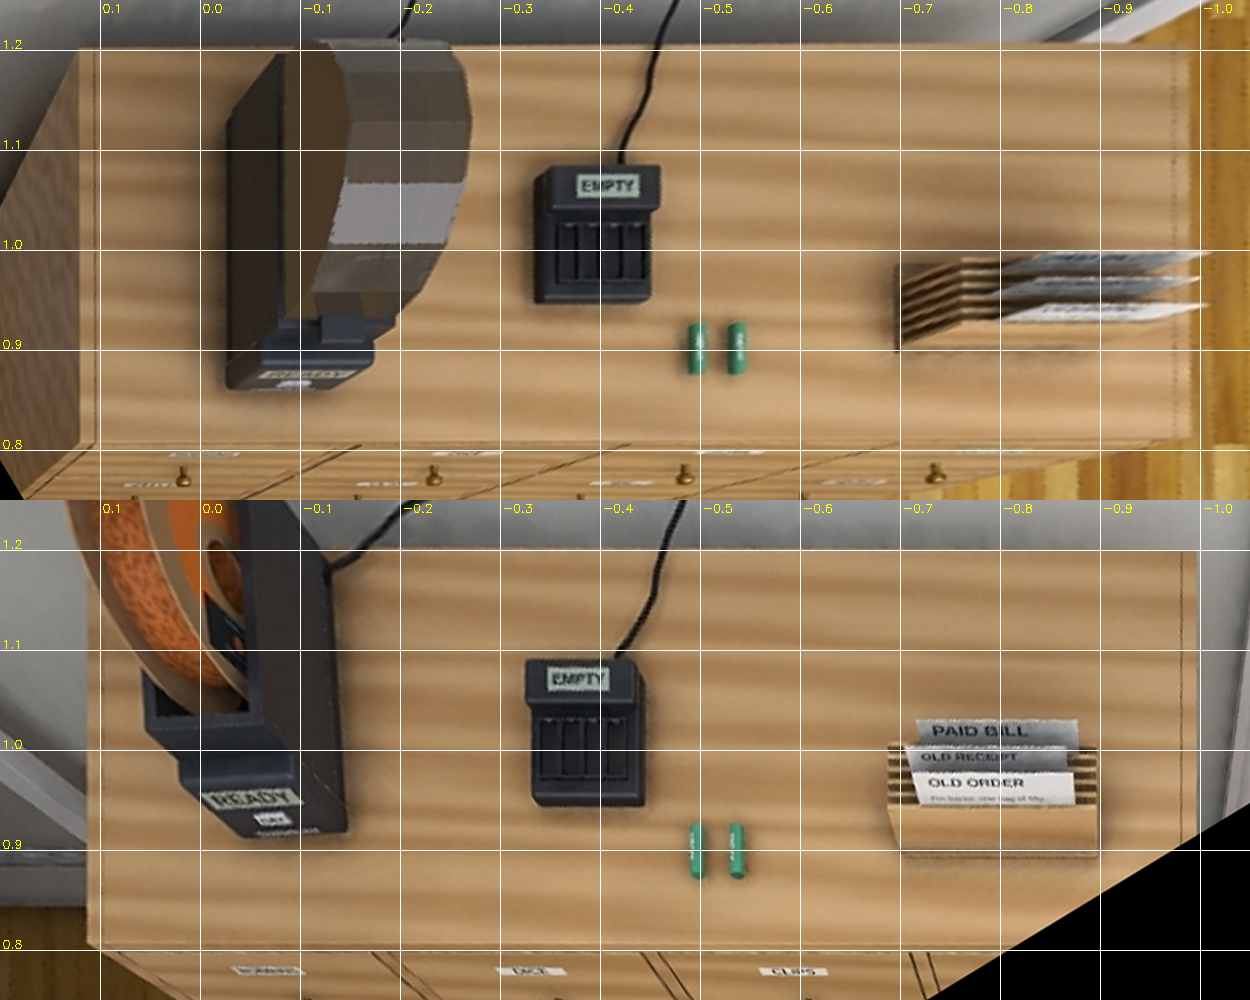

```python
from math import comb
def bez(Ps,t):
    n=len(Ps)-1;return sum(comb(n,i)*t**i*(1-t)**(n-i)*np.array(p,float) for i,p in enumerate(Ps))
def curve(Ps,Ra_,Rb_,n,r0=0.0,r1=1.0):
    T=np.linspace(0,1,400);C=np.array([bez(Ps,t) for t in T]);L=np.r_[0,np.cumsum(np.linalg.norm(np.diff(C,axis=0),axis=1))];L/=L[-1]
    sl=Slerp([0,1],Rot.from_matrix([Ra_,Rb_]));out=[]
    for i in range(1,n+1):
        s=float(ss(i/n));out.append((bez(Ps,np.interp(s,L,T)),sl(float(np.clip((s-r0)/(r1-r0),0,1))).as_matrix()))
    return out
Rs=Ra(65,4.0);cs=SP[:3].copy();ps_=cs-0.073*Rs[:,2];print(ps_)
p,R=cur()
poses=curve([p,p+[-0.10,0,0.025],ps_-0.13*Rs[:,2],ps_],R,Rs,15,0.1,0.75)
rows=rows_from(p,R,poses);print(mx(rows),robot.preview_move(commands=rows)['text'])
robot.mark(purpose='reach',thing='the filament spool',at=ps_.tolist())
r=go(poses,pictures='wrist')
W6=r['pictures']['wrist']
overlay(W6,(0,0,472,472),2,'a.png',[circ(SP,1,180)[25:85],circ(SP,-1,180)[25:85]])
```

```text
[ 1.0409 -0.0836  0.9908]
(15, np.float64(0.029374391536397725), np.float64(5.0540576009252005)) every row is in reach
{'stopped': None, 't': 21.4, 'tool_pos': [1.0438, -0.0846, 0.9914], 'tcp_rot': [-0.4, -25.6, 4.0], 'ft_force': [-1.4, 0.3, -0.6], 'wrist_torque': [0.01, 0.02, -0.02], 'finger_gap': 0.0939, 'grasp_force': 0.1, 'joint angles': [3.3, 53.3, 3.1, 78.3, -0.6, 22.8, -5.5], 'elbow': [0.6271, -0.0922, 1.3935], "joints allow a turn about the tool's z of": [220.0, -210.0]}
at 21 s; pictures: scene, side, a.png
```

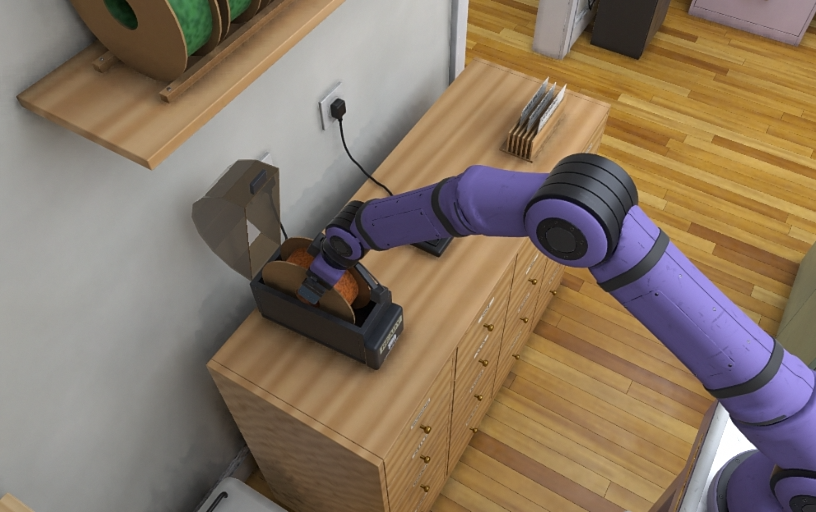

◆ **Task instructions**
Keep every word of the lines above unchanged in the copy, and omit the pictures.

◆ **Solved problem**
```python
from math import comb
def bez(Ps,t):
    n=len(Ps)-1;return sum(comb(n,i)*t**i*(1-t)**(n-i)*np.array(p,float) for i,p in enumerate(Ps))
def curve(Ps,Ra_,Rb_,n,r0=0.0,r1=1.0):
    T=np.linspace(0,1,400);C=np.array([bez(Ps,t) for t in T]);L=np.r_[0,np.cumsum(np.linalg.norm(np.diff(C,axis=0),axis=1))];L/=L[-1]
    sl=Slerp([0,1],Rot.from_matrix([Ra_,Rb_]));out=[]
    for i in range(1,n+1):
        s=float(ss(i/n));out.append((bez(Ps,np.interp(s,L,T)),sl(float(np.clip((s-r0)/(r1-r0),0,1))).as_matrix()))
    return out
Rs=Ra(65,4.0);cs=SP[:3].copy();ps_=cs-0.073*Rs[:,2];print(ps_)
p,R=cur()
poses=curve([p,p+[-0.10,0,0.025],ps_-0.13*Rs[:,2],ps_],R,Rs,15,0.1,0.75)
rows=rows_from(p,R,poses);print(mx(rows),robot.preview_move(commands=rows)['text'])
robot.mark(purpose='reach',thing='the filament spool',at=ps_.tolist())
r=go(poses,pictures='wrist')
W6=r['pictures']['wrist']
overlay(W6,(0,0,472,472),2,'a.png',[circ(SP,1,180)[25:85],circ(SP,-1,180)[25:85]])
```

```text
[ 1.0409 -0.0836  0.9908]
(15, np.float64(0.029374391536397725), np.float64(5.0540576009252005)) every row is in reach
{'stopped': None, 't': 21.4, 'tool_pos': [1.0438, -0.0846, 0.9914], 'tcp_rot': [-0.4, -25.6, 4.0], 'ft_force': [-1.4, 0.3, -0.6], 'wrist_torque': [0.01, 0.02, -0.02], 'finger_gap': 0.0939, 'grasp_force': 0.1, 'joint angles': [3.3, 53.3, 3.1, 78.3, -0.6, 22.8, -5.5], 'elbow': [0.6271, -0.0922, 1.3935], "joints allow a turn about the tool's z of": [220.0, -210.0]}
at 21 s; pictures: scene, side, a.png
```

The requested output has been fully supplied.